Faltaba a los españoles, para juzgar de la grandeza de alma de José Antonio, conocer este testamento excepcional que ya se ha hecho público. El testamento de José Antonio es, material y espiritualmente, una obra perfecta. Materialmente, por su técnica irreprochable, por su firme basamento jurídico que abarca todos los requisitos exigidos en Derecho -nombramiento de Contador-Partidor, regulación de la facultad de acrecer de sus hermanos, caso de premorirle alguno- y demuestra hasta qué punto conocía su carrera de abogado, oficio por el que declara su veneración. Espiritualmente, porque José Antonio, poseído de la idea redentora, atiende, antes que a formular una censura contra los jueces que prevaricaron, condenándole injustamente, a explicar, por vez postrera, el sentido de la Falange, su afán de justicia, el móvil que le impulsó a crearla y la seguridad de que era la misma clase, en cuyo nombre se le condenaba a morir; la que más habría de beneficiarse con la obra nacionalsindicalista.

José Antonio, como todas las almas grandes, no temía la muerte. Le quedaba, además, el consuelo de que su doctrina tenía ya apóstoles y la certeza de que el Caudillo sabría realizarla para llevar a España hasta la cumbre de la grandeza, de libertad y de unidad que él soñaba.

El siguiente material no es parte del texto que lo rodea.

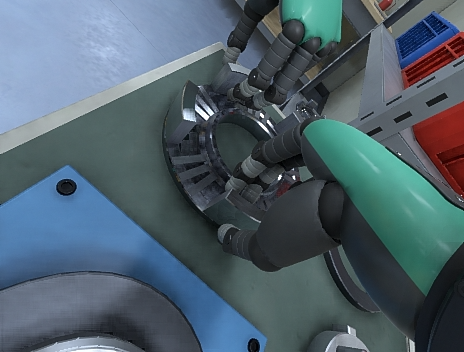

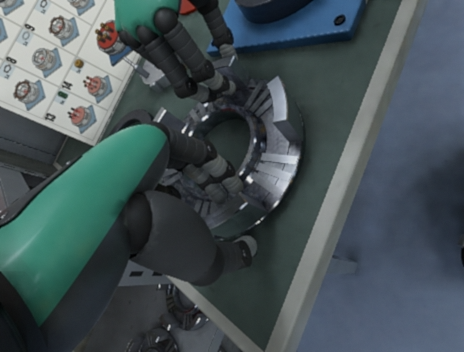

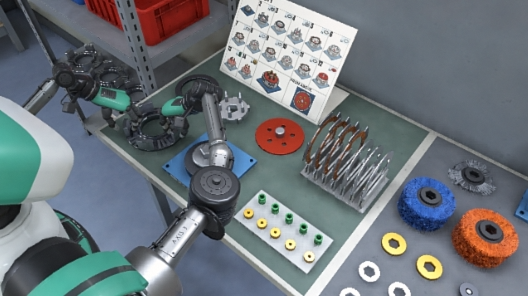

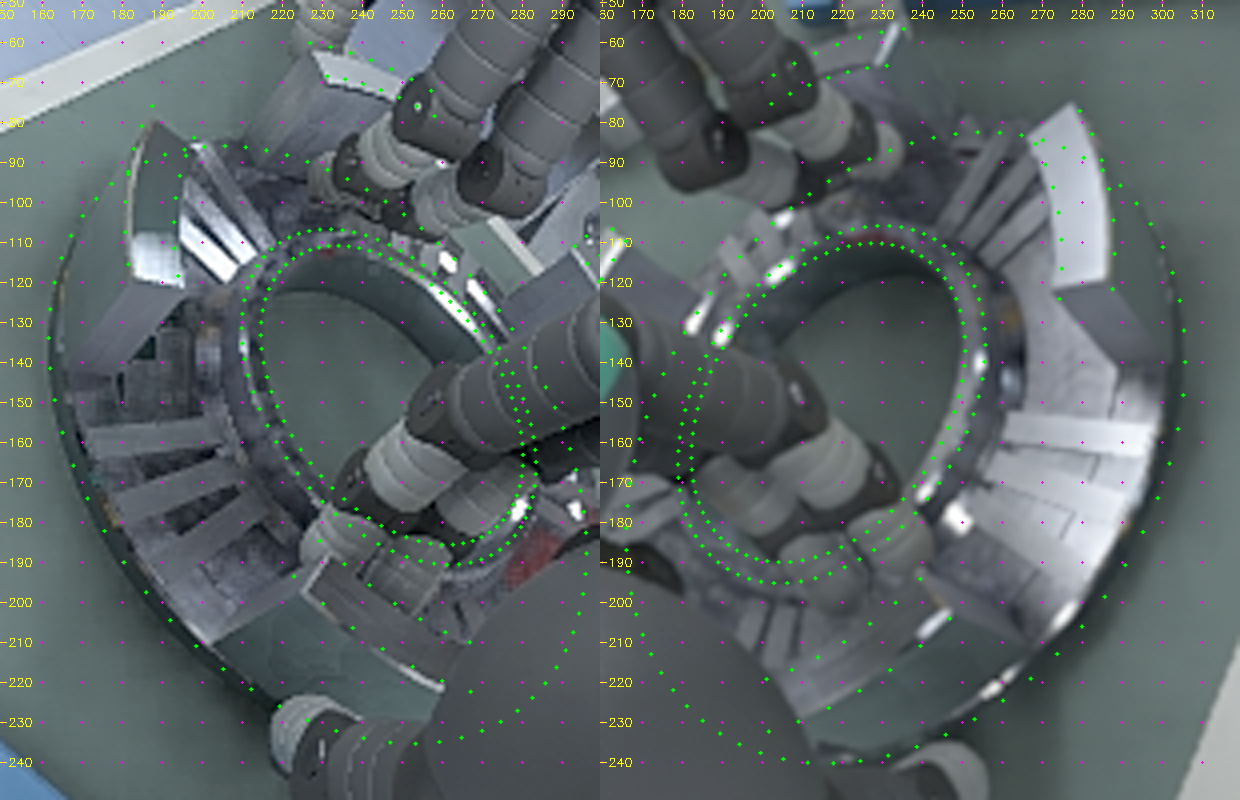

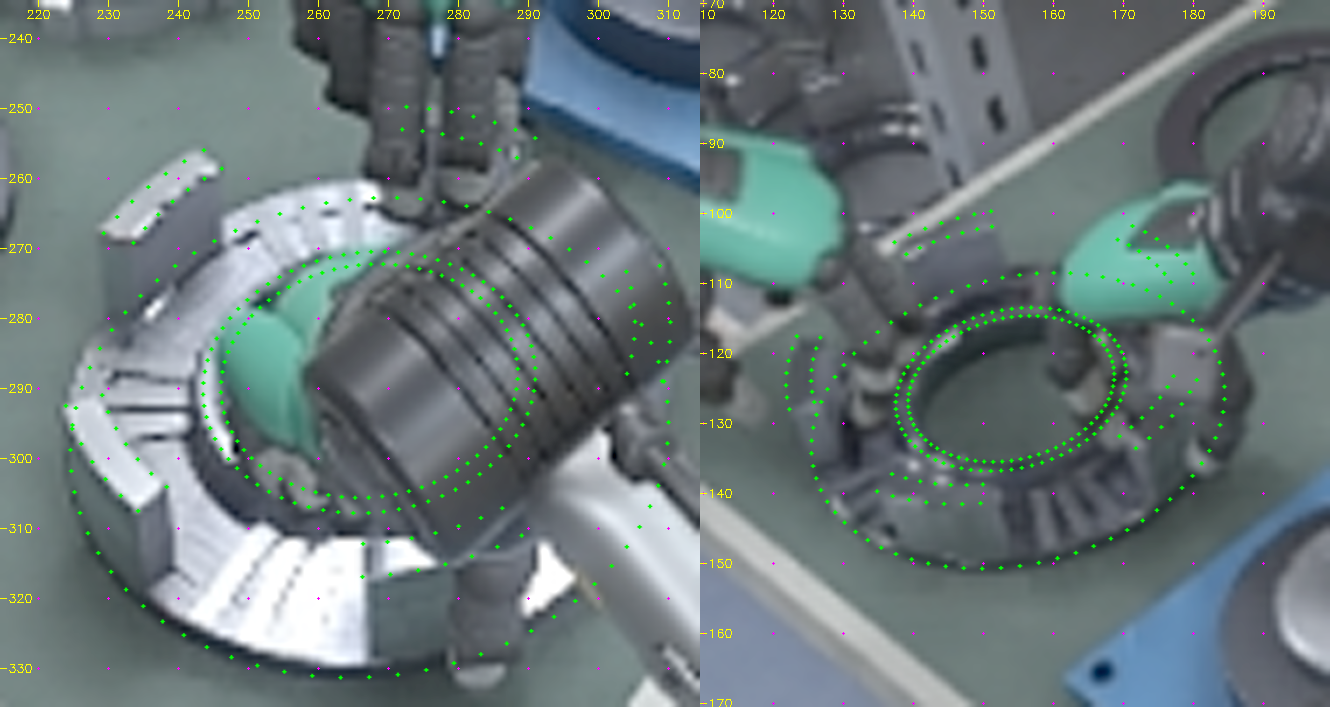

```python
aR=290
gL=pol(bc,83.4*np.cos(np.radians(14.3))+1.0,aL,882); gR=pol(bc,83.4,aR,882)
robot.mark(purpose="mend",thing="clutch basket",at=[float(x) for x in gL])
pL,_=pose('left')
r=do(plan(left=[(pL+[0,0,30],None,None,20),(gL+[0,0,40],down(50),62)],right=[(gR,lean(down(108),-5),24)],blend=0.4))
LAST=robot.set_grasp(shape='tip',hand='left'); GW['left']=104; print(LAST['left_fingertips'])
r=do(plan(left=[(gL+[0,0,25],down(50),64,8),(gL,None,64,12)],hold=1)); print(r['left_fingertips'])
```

Las generaciones futuras se asombrarán cuando conozcan, a través de la historia, que José Antonio se levantó, en nombre de una legalidad que pugna con las esencias básicas de España, por defender honestamente, con su verbo y con su acción, la suprema personalidad española.

Pero había de ser así. Los profetas no han pisado jamás la tierra de promisión. José Antonio, profeta y mártir de España, no había de ver cómo ondeaban al viento de la victoria nuestras banderas.

Pero España alzada íntegramente hasta la cumbre de sus destinos, porque él creó la minoría indispensable para hacer el milagro, porque sembró la semilla fecunda de la rebeldía. Y porque él nos dio confianza en las armas y fe en Dios -cuando el enemigo quería hacer ateos y antimilitaristas, con artera intención-, diciéndonos que la salvación estaba en Milicia y en la Iglesia, porque lo religioso y lo militar son los únicos dos modos, enteros y serios, de entender la vida...

 (Ideal,, Granada. 20 de noviembre de 1938.)

 

De “DOLOR Y MEMORIA DE ESPAÑA” Ediciones Jerarquía, 1939. Págs. 122 a 124.